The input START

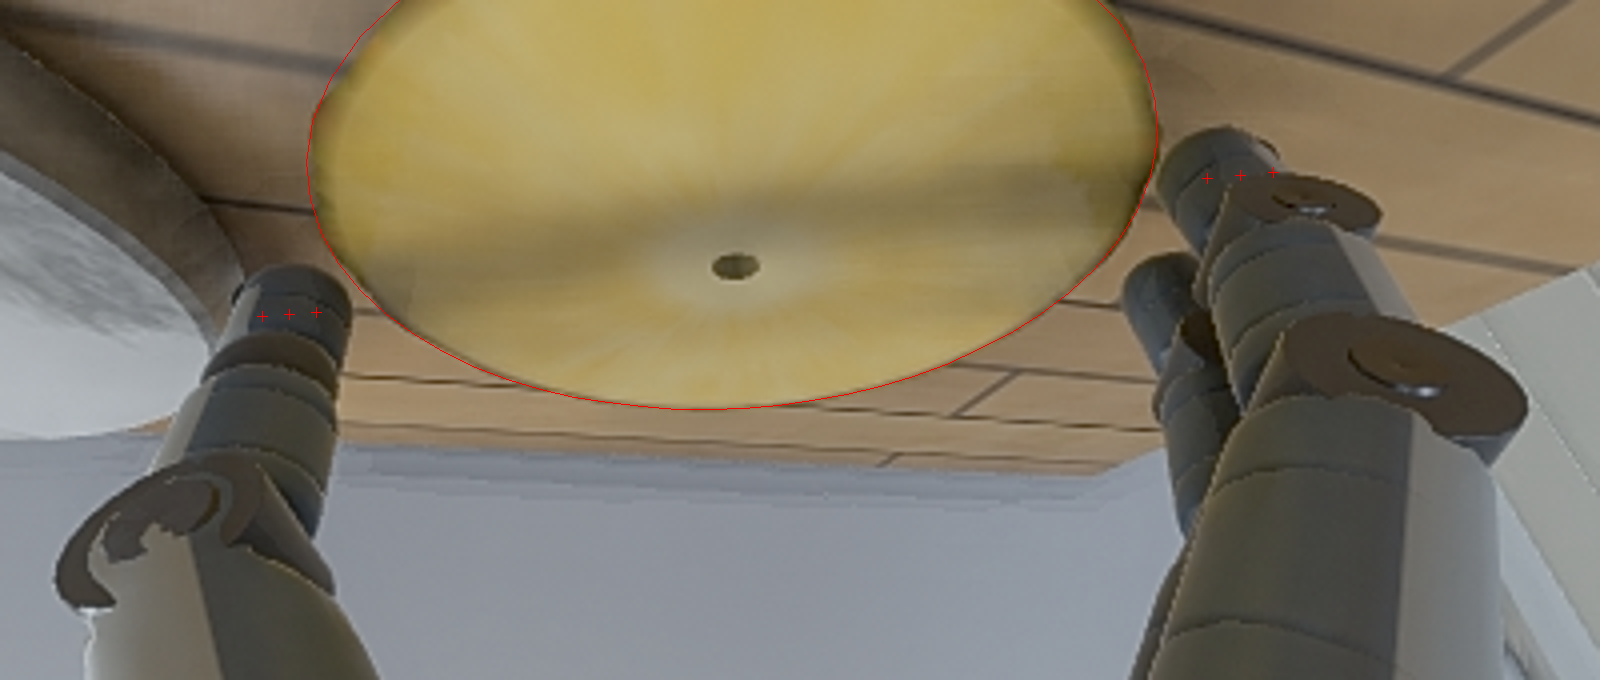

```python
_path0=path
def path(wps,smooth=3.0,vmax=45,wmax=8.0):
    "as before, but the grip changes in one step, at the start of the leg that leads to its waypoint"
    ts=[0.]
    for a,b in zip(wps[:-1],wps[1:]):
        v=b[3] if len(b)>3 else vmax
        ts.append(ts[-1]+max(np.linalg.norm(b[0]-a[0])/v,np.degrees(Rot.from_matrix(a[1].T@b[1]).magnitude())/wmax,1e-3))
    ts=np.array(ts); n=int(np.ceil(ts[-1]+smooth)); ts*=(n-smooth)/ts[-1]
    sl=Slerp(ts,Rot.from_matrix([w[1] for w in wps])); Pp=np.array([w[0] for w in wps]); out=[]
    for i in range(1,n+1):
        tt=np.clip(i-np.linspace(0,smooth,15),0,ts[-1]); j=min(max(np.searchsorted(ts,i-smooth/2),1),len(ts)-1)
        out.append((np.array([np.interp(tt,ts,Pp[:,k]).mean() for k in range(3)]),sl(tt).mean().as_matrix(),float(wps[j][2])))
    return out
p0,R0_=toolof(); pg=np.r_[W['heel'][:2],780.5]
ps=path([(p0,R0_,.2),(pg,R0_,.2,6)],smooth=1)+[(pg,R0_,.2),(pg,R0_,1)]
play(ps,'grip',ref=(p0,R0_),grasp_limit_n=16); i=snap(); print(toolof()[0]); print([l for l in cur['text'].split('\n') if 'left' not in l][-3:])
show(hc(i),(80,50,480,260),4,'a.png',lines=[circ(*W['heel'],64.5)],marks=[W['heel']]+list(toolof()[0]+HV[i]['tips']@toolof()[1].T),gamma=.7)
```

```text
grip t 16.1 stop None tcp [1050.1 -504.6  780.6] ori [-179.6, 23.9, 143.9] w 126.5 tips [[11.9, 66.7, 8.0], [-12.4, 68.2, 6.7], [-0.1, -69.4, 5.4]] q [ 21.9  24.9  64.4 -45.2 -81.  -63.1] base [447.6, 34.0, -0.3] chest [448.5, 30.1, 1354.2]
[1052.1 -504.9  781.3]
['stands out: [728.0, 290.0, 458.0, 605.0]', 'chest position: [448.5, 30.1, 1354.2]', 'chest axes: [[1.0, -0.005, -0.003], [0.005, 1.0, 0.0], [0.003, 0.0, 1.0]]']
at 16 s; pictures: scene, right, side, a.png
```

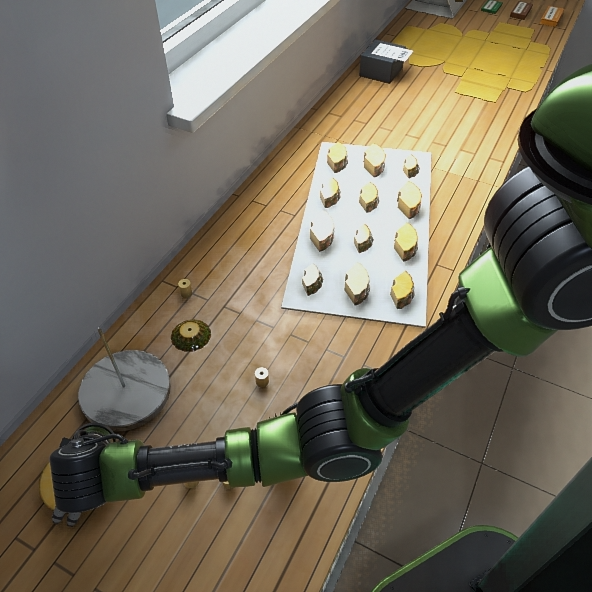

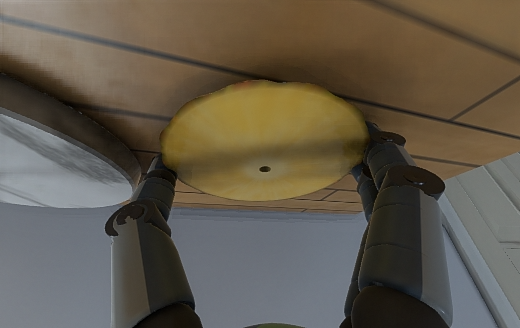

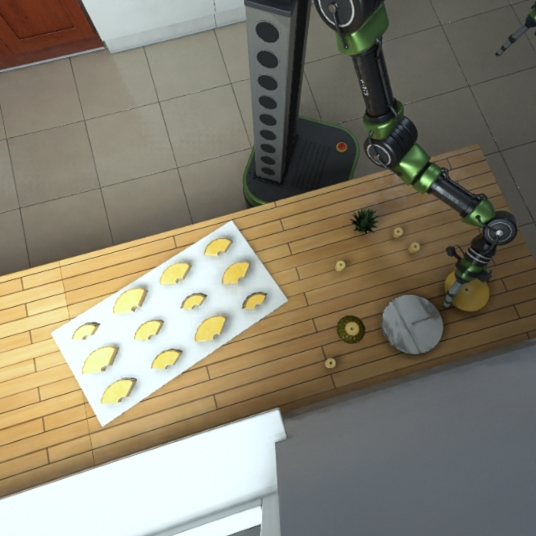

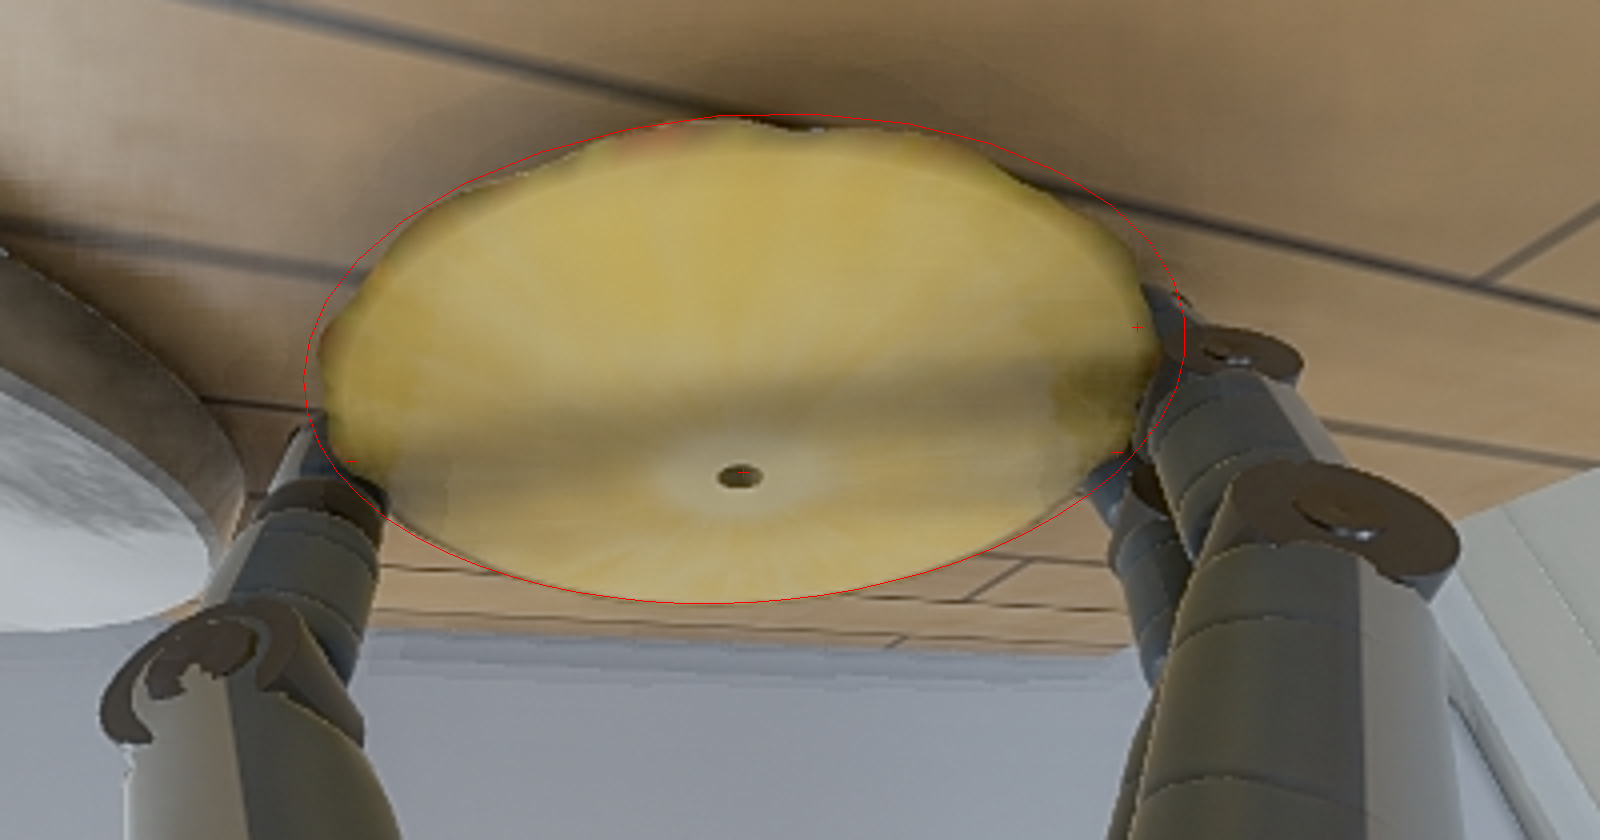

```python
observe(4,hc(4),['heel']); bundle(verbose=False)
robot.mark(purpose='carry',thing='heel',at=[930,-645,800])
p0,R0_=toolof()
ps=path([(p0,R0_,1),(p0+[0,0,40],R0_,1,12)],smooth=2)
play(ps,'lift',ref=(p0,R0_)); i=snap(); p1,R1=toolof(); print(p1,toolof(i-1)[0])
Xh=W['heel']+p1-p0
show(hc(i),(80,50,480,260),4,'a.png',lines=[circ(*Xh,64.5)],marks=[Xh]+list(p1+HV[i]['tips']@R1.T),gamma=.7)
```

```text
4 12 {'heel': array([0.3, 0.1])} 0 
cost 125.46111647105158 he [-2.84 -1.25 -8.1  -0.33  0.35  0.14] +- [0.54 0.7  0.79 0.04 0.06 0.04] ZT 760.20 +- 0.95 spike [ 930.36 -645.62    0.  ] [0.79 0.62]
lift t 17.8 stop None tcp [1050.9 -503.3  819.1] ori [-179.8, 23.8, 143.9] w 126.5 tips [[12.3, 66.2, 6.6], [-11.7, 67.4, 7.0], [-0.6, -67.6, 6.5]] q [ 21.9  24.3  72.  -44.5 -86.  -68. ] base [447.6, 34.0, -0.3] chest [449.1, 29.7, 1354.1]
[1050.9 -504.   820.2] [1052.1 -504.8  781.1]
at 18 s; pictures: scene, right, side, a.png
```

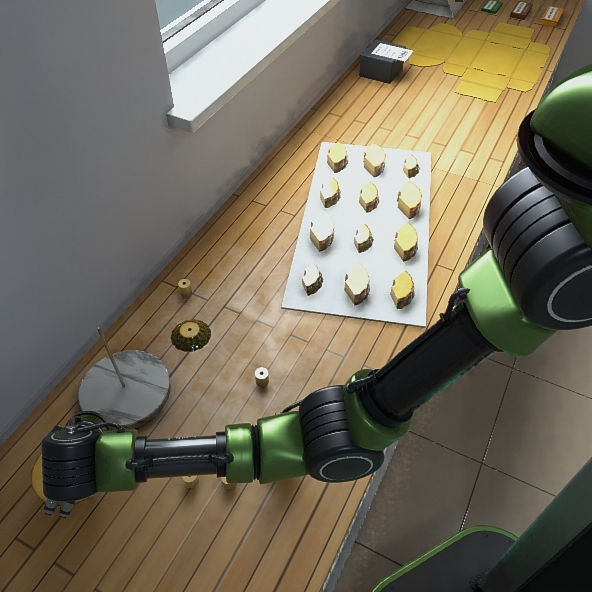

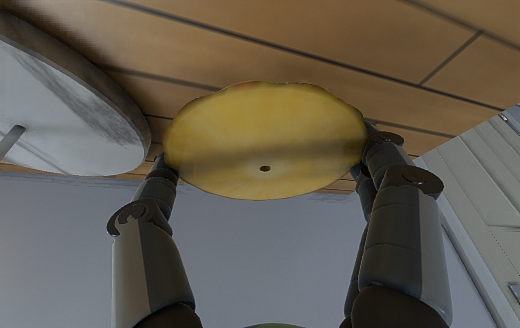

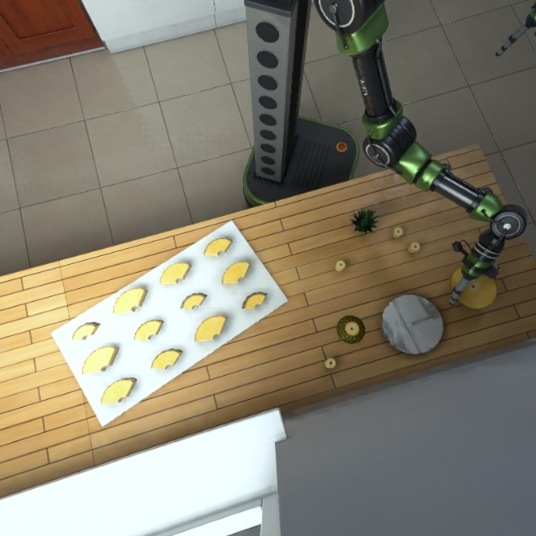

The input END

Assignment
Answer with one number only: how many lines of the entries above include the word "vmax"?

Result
2